Economic Enery-Ratio Inversion Cascade - bad
Biospheric Enery-Ratio Inversion Cascade - worse

inversion-cascade does exactly what its supposed to do,
mess things up, make things lose structure and cohesion

lower net energy ratios for the functionality
of all organic and synthetic systems and living things
- nice, hot, no fuel, no electric, no food, no ice,
just go away and die

worthless negative net energy-ratio human systems - shame

two simultaneous inversion cascades combined in synergy
- happiness-inversion, nasty rotten dead things,
some humans will survive the economic collapse,
however, the biospheric destabilisation
may not be prevented, even at 100% reduction
of greenhouse emmision it may be too late
for natural equilibrium. and so, without human energy...

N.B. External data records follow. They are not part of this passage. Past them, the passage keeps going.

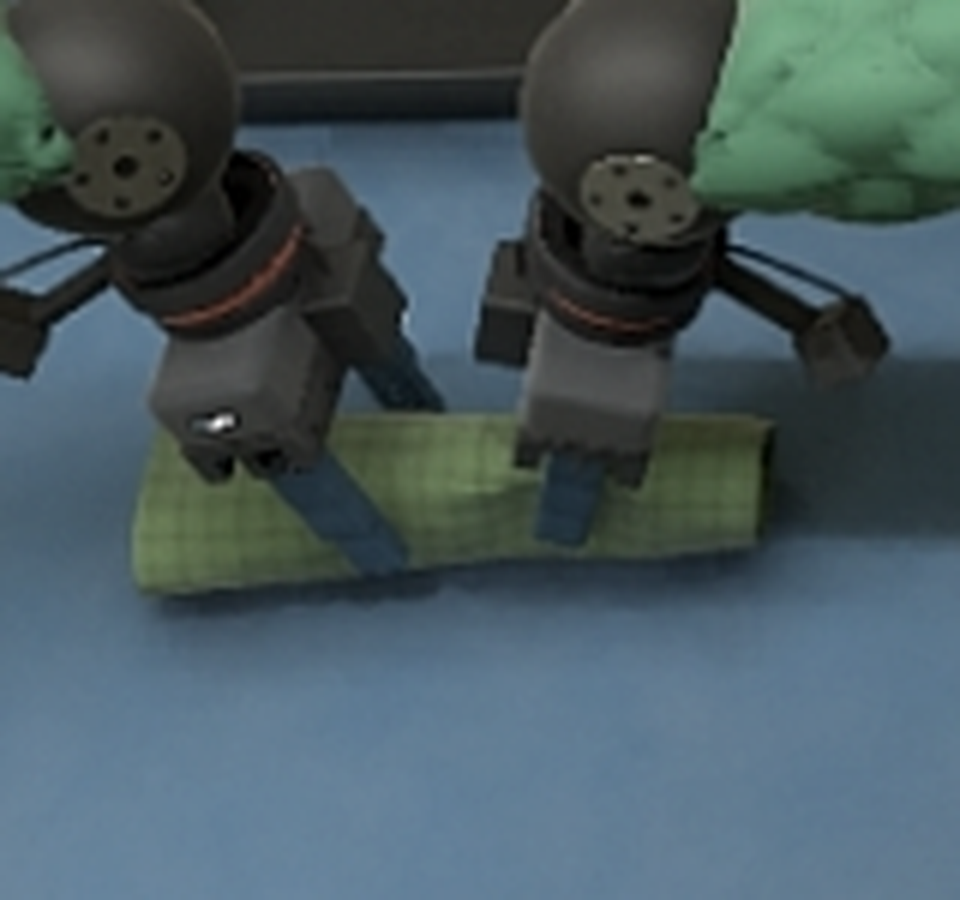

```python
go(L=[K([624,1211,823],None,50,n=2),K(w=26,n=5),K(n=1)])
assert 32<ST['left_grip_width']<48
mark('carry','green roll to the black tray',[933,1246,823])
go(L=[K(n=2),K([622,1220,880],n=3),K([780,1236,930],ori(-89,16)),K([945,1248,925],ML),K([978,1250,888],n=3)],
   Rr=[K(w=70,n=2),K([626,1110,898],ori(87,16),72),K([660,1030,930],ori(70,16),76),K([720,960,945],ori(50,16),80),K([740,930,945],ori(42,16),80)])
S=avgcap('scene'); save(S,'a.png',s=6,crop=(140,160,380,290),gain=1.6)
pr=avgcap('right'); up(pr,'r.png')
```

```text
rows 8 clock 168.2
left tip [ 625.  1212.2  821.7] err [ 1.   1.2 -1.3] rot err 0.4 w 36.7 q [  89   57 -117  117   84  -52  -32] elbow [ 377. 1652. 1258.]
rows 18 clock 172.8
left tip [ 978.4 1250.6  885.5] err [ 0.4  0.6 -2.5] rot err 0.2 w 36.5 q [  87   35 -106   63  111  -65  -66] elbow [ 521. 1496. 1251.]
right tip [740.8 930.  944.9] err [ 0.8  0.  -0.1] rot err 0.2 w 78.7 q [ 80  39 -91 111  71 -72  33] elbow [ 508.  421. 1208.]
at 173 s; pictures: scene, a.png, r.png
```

the economic enery-ratio inversion cascade
- fluid/electric collapse, transient pulse cannibalism
oil, gas, coal, uranium, foton snares, wind/hydro traps,
kinetic resources, tidal, any other thorium/fusion stuff,
the construction of all alternatives require resources,
dubbleplus dangerously connected with EROI
for existing energy and resource availability

if oil gets to 160 a barrel or closer to 200
before half the required alter-energy work is completed
everything will just fall apart in a few short years

free market systems cannot function logically
in such a cascade, as most profit margins will evaporate,
thus capitalism would be an inferior broken system,
when the markets freeze up, and they surely must,
someone should formulate a communist-style energy-plan
for transportation, logistics concerning food,
electricity and industrial capacity for building
if oil and gas prices reach critical feedback
levels before reconstruction of vital infrastructure
has been completed, all forms of energy and resources
will become somewhat more expensive,
including every viable form of energy alternative,
then industrial societies will collapse in cascading fun.

climate "change" - net EROI ratio for bio-functioning
of many organisms will inevitably drop below critical
levels, temperature gradients, pollution,
habitat-destruction, such symmetry.

the biospheric enery-ratio inversion cascade

- the 6th extinction, proceeding as it rightly should

- possibly maybe lower atmospheric O2 levels in 100 years

atmospheric O2 levels are probably dropping right now,
but maybe only a few ppm a decade for now.

atmospheric O2 levels could begin to rapidly deplete
within 80 years, if the oceans get hit too hard,
terminal O2 decline resulting in uninhabitable atmosphere
in 2200 - 2600 land-animals that havent starved by then
will suffocate at drop from 20,95% O2 to 19% - 18%
effect will be irreversible, due to massive lack
of available energy for required geo-engineering

now maybe 2 or 4 years left for real action
to prevent greater depression, regardless of CO2 levels,
vital infrastructure must be maintained at all costs,
screw the biosphere, what has it done for us lately?
- economic inversion cascade
after that we're mostly screwed due to powerful synergy
of energy crisis and continued biosphere destabilisation

There are some things that might help. Advances in enhanced oil recovery may slow the decline in oil production. a way be discovered to exploit methane hydrates, which would solve all the energy problems.